I am scared of heat lamps.
It’s a slightly irrational fear, but based in truth. I have known far too many cases of chicken coops and barns burning down from heat lamps that fell. Every year something happens. It is horrifying to read about it.
When we got our first baby ducklings we picked up heat lamps (with of course the modern bulb covers designed to prevent fires). I looked at them and told myself I could use them. I set it up, in our spare bathroom. And barely slept. I was so paranoid I’d burn down our home. I couldn’t do it. That first week I was drained from a lack of sleep.
I started researching to see what do those living off the grid do with ducks and other birds? Heat lamps suck up the energy after all. I read many views and thoughts from those in Alaska – if they could do it, we could in temperate Pacific Northwest.

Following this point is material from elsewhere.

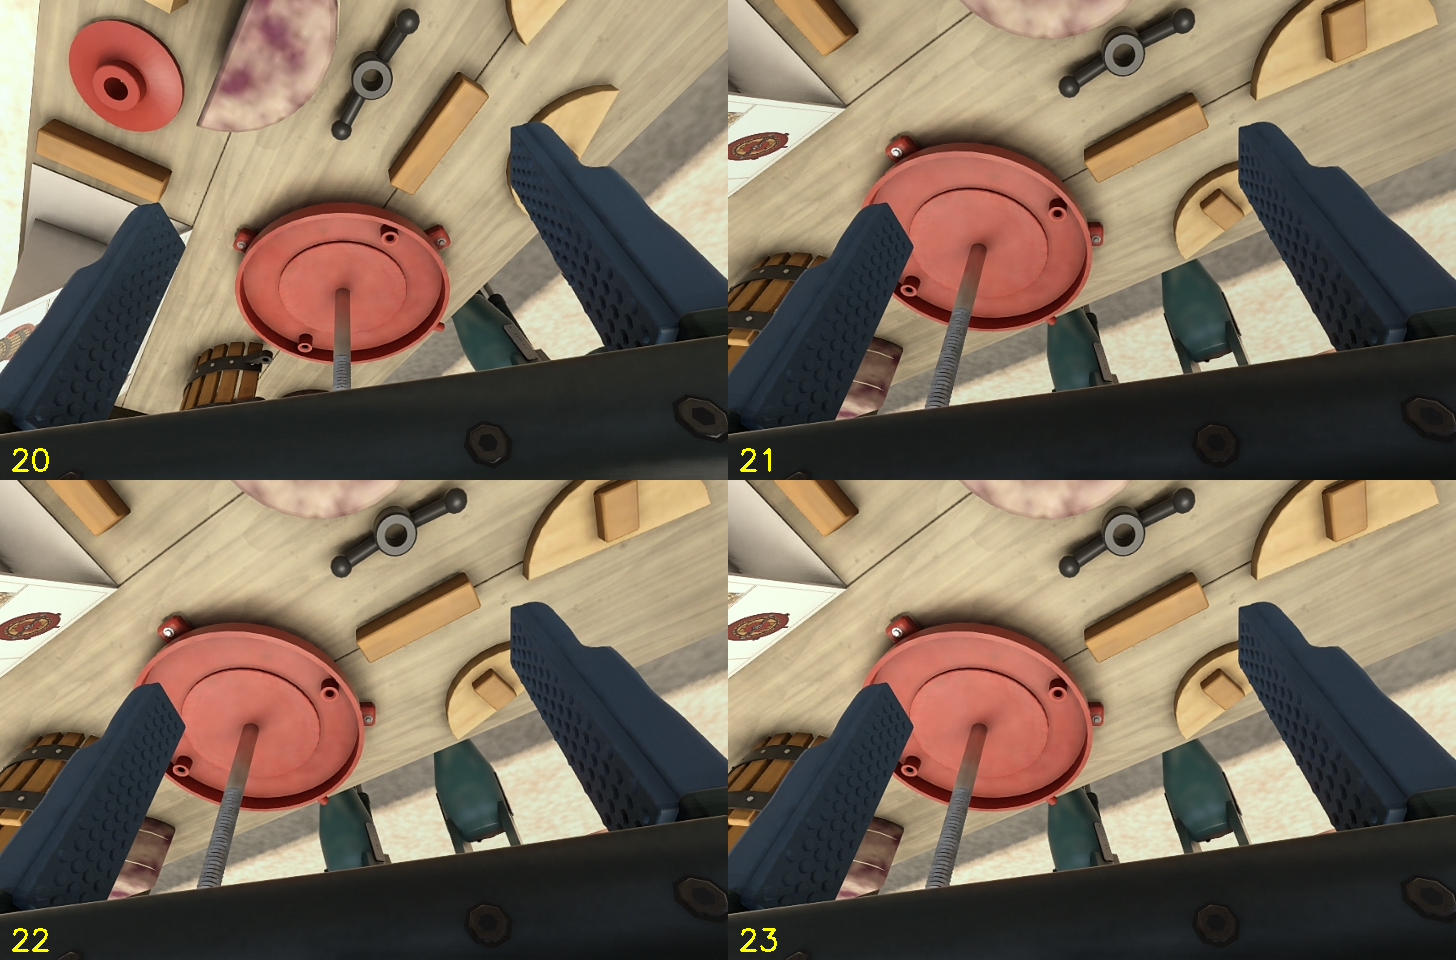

My method will only work if you raise the chicks or ducklings inside your house, or in a room that is sealed and insulated in a barn/shop/shed. For us, this is worth the few weeks it takes to have the birds inside our home. The chicks grow quickly, our current set just turned 5 weeks this week, and will go out to their coop this weekend (the weather has warmed up and the nights are now in the upper 40’s).
We use our spare bathroom, and set up home in the bathtub for them. Thickly line the bathtub with soft pine shavings, and have their food and water in it. To avoid the “chicken stench” change the bedding every 2 to 3 days. If ducks…it can be once or twice a day, as they will flood the shavings with their water and poop everywhere.
Our house is set at 67* in the day, though the sun pushes it up higher in the afternoon on sunny days. At night it drops down to 56* for the furnace (though our house stays around 60 to 65*).
Since the bathroom is a small room it is easily heated with a tiny, energy sipping portable heater. It has an auto shut off if tipped over. We leave it on the floor at night, set to kick on once the temperature drops below 64*. It rarely kicks on though, because with the door shut and no drafts, the bathroom stays at 70* easily except as night settles in.
We only use the heater for the first 3 weeks, at most. As they grow, we back it down further, not using it in the daytime. Then we take it away – but watch them the first night. And they happily cuddle puddle and are fine.
We close the tub doors to keep them in at night, so they won’t jump out and knock the heater over.
But here is what we have determined: Not using heat lamps is a good decision. For one, the birds are exposed to natural light only, as the sun rises and streams in at dawn. With heat lamps the birds are exposed to light 24 hours a day. Our birds go to sleep not long after lights out around 8 pm. We do leave the light on in the bathroom for them during the day. But they go to sleep like birds do in the wild. They also feather out faster.
I often see people talking about how they have their chickens on heat lamps at 12 weeks! They don’t need it. We have put our birds out at 5 weeks into the coop (unheated) and they were fine. However, we are doing it in groups of 6 to 8 birds. If you were only raising 2 birds, I would probably not put them out that early (no big pile of them to stay warm with).
(At a week old)
The key points:
- Insulated/draft free room
- Warm bedding
- Change bedding often to keep it dry
- Space heater at first
- Expose the birds to normal temperatures, not keeping them at 80 to 90*. 70* is fine for them and then lower it as the weeks pass by. Get them used to colder temperatures.
- A normal bathtub can fit 8 chickens comfortably up to 6 weeks, but it gets tight past 6 weeks old. With ducks you will need to move them elsewhere before this. 3 weeks is about it if you have over 6 of them.
(At 5 weeks)
Currently we are restoring a chicken coop we got from our neighbor, as they wanted to get out of chicken raising – the chicks will go into it soon.
For ease in moving we broke it down into multiple sections (it’s the twin to one of ours). Kirk cleaned it up and stained it.
We will be installing it soon, down in the orchard, where the chicks can be inside till they are older (for safety), but be near the older hens to become used to them.